Este grupo conduce hacia el otro conjunto compacto de figuras en la zona central, ocupada por el eclesiástico y las mujeres enlutadas que van detrás. En el espacio vacío intermedio irrumpe el monaguillo separando los espacios exterior e interior. Ciga era un maestro en el juego de contrastes: luces (artificiales y naturales) y sombras con sus fases intermedias y penumbras, exteriores e interiores, masas y vacíos, grupos e individualidades, movimiento y quietud. Entre los grupos de personajes deja huecos estratégicos que permiten la circulación por dentro del cuadro.
Es la luz la protagonista indiscutible, la que marca esa idea de diagonalidad y profundidad. Además, hay un conjunto de perspectivas que, a través de líneas, de luces y sombras, dan credibilidad a un espacio que se nos presenta con visos de absoluta realidad. La luz es a la vez real y simbólica, a veces utilizada de manera violenta, ilumina los rostros creando ese efecto caravaggiesco, pero sobre todo tiene un sentido trascendente, que remarca la fugacidad de la vida y espiritualiza los rostros con ese tono cobrizo que los transforma al estilo de Georges de La Tour. El propio monaguillo porta el farol de viático, que para este rito tenía tres velas, para resaltar la importancia de la luz en tan crucial momento. La llama tratada por Ciga es tan real, que aparece ladeada por el viento que cobra presencia en el lienzo. El cirio así como la argizaiola, son continuación de aquel fuego del rito iniciático en el momento del Bautismo, que ahora acompañará el último viaje. Constituye el elemento simbólico de los dos sacramentos del inicio y del final de la vida.
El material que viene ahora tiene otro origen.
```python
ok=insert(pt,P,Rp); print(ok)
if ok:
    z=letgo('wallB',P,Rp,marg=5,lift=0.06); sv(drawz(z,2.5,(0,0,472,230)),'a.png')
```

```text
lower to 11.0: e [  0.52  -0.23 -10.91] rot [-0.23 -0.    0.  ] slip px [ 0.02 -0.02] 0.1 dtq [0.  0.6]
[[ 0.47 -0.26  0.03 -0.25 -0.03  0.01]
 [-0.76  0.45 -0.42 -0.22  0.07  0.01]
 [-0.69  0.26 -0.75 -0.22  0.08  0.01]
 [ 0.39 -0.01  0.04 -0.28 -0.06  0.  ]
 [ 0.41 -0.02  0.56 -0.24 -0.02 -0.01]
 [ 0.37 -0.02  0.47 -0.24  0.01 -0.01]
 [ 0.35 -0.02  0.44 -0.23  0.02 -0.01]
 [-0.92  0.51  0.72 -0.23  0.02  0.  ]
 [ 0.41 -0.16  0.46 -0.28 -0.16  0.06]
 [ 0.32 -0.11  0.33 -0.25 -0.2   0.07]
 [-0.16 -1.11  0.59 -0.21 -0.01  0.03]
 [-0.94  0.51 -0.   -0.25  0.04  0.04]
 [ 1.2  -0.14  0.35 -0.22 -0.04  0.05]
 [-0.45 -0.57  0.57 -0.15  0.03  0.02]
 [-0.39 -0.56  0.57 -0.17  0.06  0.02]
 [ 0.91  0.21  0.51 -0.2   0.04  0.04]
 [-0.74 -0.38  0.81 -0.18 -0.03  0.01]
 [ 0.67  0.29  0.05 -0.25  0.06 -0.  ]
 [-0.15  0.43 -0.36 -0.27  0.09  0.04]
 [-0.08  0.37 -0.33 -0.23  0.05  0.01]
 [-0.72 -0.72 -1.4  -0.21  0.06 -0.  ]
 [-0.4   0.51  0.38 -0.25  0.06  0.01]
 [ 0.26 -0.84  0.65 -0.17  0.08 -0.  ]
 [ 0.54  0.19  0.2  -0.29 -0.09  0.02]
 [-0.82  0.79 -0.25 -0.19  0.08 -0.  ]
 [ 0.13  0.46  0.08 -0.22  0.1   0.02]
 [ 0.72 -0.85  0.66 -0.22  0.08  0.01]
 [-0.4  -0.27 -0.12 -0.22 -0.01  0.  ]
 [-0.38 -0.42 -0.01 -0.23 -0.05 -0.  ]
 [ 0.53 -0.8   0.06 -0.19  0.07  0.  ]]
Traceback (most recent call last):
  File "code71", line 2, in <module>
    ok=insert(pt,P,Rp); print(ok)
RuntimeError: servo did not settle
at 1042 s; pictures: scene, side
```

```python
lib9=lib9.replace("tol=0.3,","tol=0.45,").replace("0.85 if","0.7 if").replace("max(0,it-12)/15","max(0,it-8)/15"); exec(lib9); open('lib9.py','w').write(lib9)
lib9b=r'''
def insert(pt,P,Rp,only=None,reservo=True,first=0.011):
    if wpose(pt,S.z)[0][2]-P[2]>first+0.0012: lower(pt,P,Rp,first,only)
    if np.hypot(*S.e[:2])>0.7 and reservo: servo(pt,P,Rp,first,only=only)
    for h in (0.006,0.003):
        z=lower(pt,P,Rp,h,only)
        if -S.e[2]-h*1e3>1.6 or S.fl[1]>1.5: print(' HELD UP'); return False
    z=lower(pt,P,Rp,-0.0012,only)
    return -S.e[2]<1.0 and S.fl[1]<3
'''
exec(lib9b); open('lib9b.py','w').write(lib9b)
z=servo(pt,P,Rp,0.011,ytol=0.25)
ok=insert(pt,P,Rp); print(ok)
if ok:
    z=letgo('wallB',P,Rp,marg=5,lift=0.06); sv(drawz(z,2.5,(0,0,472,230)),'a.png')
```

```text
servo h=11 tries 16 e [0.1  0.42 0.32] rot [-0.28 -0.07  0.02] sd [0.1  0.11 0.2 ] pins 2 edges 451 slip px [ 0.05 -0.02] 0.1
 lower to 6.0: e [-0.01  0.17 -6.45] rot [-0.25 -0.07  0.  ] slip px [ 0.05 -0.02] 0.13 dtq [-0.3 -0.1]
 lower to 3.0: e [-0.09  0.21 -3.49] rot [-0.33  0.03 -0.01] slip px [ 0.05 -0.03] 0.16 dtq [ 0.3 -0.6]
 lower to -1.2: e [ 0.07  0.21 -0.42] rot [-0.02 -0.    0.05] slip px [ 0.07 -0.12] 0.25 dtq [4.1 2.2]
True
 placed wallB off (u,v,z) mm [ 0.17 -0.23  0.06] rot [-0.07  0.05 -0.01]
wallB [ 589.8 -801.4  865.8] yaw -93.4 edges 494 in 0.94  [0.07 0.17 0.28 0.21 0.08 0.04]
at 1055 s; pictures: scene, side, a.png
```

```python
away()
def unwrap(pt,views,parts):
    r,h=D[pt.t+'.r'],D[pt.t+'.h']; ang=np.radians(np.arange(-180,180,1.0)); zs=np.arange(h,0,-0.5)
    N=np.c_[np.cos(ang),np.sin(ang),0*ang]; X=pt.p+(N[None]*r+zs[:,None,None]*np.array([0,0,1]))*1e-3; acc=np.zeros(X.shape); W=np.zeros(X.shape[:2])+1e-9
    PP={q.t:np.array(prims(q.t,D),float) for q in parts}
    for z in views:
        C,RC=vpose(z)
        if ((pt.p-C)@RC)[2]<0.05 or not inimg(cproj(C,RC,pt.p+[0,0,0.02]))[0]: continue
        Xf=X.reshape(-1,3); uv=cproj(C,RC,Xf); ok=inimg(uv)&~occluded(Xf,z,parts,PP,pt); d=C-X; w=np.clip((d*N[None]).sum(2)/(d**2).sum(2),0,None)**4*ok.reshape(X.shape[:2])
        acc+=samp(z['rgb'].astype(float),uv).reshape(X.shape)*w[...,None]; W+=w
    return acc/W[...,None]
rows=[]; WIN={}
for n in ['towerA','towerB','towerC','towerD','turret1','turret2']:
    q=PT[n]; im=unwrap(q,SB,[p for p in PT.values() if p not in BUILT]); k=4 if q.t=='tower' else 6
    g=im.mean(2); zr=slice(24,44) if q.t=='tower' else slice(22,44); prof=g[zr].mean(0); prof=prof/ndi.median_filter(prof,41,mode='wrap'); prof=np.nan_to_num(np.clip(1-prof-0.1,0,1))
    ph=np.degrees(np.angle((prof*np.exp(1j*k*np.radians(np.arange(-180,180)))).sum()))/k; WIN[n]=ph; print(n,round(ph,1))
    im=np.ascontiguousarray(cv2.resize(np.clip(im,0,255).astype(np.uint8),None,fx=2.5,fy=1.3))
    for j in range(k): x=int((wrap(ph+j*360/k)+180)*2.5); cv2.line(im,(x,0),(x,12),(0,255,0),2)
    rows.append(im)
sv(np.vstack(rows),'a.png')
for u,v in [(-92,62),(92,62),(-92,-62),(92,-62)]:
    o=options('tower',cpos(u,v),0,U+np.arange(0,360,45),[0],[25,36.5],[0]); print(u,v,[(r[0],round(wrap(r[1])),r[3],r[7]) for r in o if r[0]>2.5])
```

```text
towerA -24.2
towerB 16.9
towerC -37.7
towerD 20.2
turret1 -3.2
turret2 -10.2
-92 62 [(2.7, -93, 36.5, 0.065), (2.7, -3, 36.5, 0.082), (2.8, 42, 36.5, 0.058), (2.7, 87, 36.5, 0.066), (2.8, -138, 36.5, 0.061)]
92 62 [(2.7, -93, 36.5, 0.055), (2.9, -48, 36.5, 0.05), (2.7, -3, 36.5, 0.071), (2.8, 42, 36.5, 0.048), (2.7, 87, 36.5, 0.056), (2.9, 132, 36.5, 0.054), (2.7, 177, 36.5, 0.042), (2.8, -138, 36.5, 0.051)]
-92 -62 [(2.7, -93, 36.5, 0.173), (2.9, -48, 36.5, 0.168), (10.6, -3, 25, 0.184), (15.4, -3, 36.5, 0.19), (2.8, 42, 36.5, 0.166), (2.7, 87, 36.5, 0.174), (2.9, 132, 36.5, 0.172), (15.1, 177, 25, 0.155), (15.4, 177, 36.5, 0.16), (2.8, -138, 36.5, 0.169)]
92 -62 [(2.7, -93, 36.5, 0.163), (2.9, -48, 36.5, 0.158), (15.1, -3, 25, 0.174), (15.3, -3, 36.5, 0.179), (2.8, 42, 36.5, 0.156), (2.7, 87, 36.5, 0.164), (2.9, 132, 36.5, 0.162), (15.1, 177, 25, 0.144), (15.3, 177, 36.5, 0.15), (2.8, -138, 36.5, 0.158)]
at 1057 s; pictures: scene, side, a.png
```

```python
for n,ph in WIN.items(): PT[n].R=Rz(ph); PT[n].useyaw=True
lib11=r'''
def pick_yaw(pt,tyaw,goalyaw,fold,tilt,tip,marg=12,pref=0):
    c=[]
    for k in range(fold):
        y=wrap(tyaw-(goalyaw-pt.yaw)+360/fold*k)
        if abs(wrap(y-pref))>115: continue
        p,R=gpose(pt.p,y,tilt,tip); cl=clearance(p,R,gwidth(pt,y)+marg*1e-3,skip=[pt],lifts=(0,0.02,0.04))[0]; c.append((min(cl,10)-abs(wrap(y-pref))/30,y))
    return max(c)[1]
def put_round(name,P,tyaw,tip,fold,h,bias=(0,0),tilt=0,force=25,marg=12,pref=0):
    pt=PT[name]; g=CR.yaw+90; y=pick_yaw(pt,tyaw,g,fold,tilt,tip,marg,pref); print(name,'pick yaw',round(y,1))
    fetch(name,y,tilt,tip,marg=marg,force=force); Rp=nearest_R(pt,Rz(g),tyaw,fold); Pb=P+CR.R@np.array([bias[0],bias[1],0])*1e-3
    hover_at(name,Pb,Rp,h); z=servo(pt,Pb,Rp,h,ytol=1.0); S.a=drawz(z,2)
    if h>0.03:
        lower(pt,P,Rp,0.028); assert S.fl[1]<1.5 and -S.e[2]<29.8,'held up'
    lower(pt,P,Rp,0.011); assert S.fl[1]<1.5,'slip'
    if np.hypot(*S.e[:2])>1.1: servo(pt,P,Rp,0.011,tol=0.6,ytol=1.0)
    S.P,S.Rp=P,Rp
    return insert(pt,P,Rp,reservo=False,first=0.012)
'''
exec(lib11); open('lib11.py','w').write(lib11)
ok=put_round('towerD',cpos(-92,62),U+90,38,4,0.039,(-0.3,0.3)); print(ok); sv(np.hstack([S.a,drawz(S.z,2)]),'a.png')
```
La luz disipadora de las tinieblas de la muerte, era el elemento que garantizaba ese tránsito o viático a la otra vida. Ciga reproduce de manera magistral el ritual en torno a la muerte, que en la cultura vasca, tiene sus propias peculiaridades. Una vez producido el fallecimiento, la luz se colocaba en las tumbas ubicadas en el suelo de la iglesia o jarlekua y más tardíamente en los cajones, fuesas o cestas, sobre los que se ponía la vela enroscada.
Si técnicamente podemos calificarla de sobresaliente, más lo es su significado. Nuestro pintor no se quedó en el virtuosismo técnico, sino que trascendió este, consiguiendo plasmar la emoción religiosa, el profundo recogimiento y el hondo misticismo que refleja la escena, en definitiva, el latir de un pueblo a través de sus gentes.
Viático es un término de origen romano, que en la liturgia católica es la administración de la comunión a los moribundos para que los ayude en su partida de la vida terrenal. La palabra proviene de la raíz latina “via”, o sea senda o camino, y su significado hace referencia a los “preparativos para el viaje que se está por emprender” como son las provisiones alimenticias y pecuniarias que llevaban los romanos cuando iniciaban un viaje. Es el último sacramento de este mundo.
Ilustración: Enrique Martínez Cubells, “El viático en la aldea” (1899)
Alguien está enfermo en la aldea próxima. Conscientes de su gravedad los familiares han llamado al sacerdote para que le lleve el Viático.